IL DISEGNO GOVERNATIVO IN CLASSE da IL MANIFESTO
Il disegno governativo in classe
Scuola Un recente caso ha sollevato preoccupazioni sulla libertà d’insegnamento in Italia
Lucio Biasiori, Vincenzo Lavenia 18/04/2025
Un recente caso ha sollevato preoccupazioni sulla libertà d’insegnamento in Italia. Come segnalato da Michele Lucivero su Roars, la casa editrice Clitt del gruppo Zanichelli ha pubblicato un manuale di Scienze sociali in inglese per gli istituti professionali contenente un riadattamento di un articolo della Ong Human Rights Watch sulla revisione, operata dal governo Conte II, del decreto Sicurezza firmato dal precedente governo giallo-verde in materia di immigrazione e sicurezza.

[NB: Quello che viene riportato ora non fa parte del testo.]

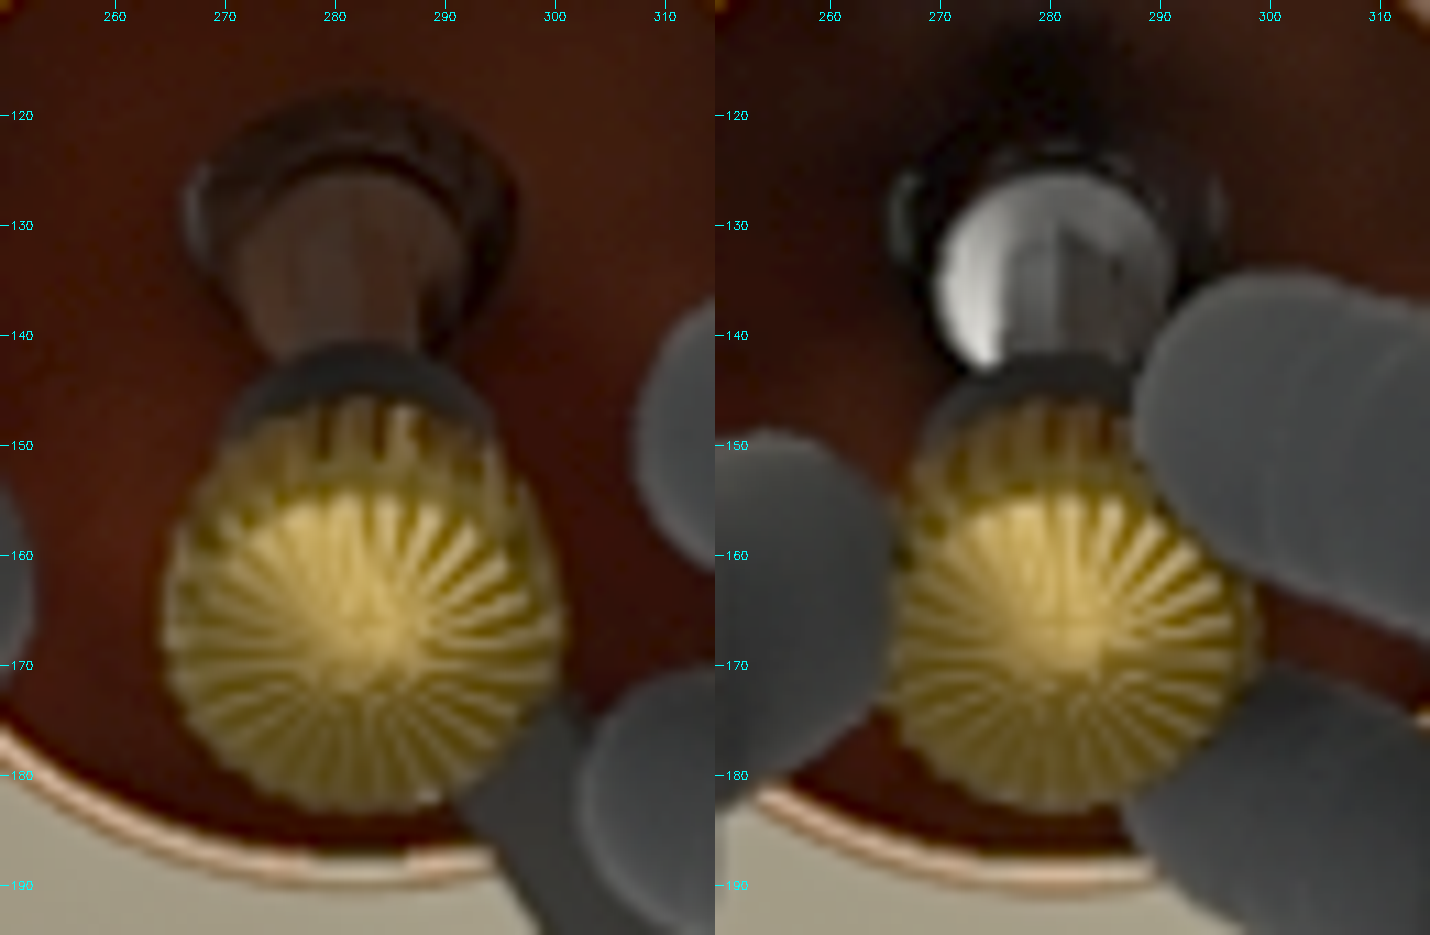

Come si può verificare anche in rete, il testo della Ong si limitava a registrare le modifiche introdotte dal nuovo decreto rispetto alle precedenti e più restrittive misure. Il ministero dell’Istruzione (e del Merito!) ha però espresso delle riserve e così l’editore ha ritirato il libro dal commercio, rimuovendo la scheda dalla versione online e sostituendo nel cartaceo il contenuto oggetto di segnalazione col testo della legge.
In più, ha inviato una comunicazione ufficiale, sottoscritta dalla direttrice generale del ministero, ai dirigenti delle scuole che avevano adottato il libro.
Se leggiamo questa vicenda accostandola alle intenzioni ideologiche delle Nuove indicazioni nazionali per l’insegnamento della storia nella scuola dell’infanzia e del primo ciclo di istruzione, l’episodio solleva interrogativi sul ruolo del governo nel controllo di temi considerati controversi nei libri di testo e, quindi, sulla libertà d’insegnamento garantita dalla Costituzione.
Frutto del lavoro di una commissione nominata dal ministro Valditara e presieduta da Ernesto Galli della Loggia, le Indicazioni sulla storia si aprono con questa frase sconcertante: «Solo l’Occidente conosce la Storia». La frase, comprensibilmente, ha suscitato un vespaio di polemiche. A sostegno di questa affermazione – falsa, oltreché ingiusta – viene chiamato in causa il più importante storico del Novecento e un martire della resistenza al nazifascismo come Marc Bloch che è stato un maestro della storia comparata, una forma di conoscenza agli antipodi dell’idea del documento.
Negli incontri che ha tenuto con i presidenti delle principali società storiche del paese, Galli della Loggia ha rivendicato il carattere ideologico delle indicazioni: per lui si tratta di porre rimedio al debole sentimento nazionale italiano e non di aiutare una generazione di studenti e di studentesse, provenienti tra l’altro da un’Italia infinitamente più multiculturale e multietnica di quella che i membri della commissione hanno visto durante i loro anni di scuola, a comprendere il presente alla luce del passato.
Per di più, al di là del preambolo, il resto di queste indicazioni nazionali, in particolare la parte volta a definire i contenuti dei programmi di insegnamento, si configura come uno strumento per dettare un programma che a sua volta si dovrebbe tradurre – ci risiamo – in una futura e radicale riscrittura dei manuali scolastici, dove il caso della correzione richiesta dal ministero e prontamente accolta dall’editore non sarà più l’eccezione ma rischierebbe di diventare la regola.
Dopo l’Unità d’Italia, i membri del Sant’Uffizio erano così inquietati dalla libertà di insegnamento nelle scuole laiche del Regno da chiedere ai governi liberali di censurare i testi di insegnamento, a loro dire sovversivi e irrispettosi della tradizione cattolica. Durante il regime di Mussolini gli scolari erano indottrinati coi miti classici e le storie edificanti di un Risorgimento riscritto a uso del fascismo (le stesse che Galli della Loggia ricorda con nostalgia). Le favole e la religione stavano prima della comprensione razionale; la nazione aveva bisogno di eroi, in vista dello scontro militare coi suoi nemici.
Il governo e gli intellettuali che arruola vogliono forse una scuola che formi soldati, più che cittadini? Vogliono una scuola che insegni l’esclusione e insista sul primato dell’Occidente? O si tratta dell’ennesimo segnale di un revanscismo ideologico che mette a nudo la crisi irreversibile di questa parte di mondo? C’è da augurarsi che gli storici, gli insegnanti, gli editori e chiunque possieda ancora spirito critico e senso della realtà non ceda alla deriva.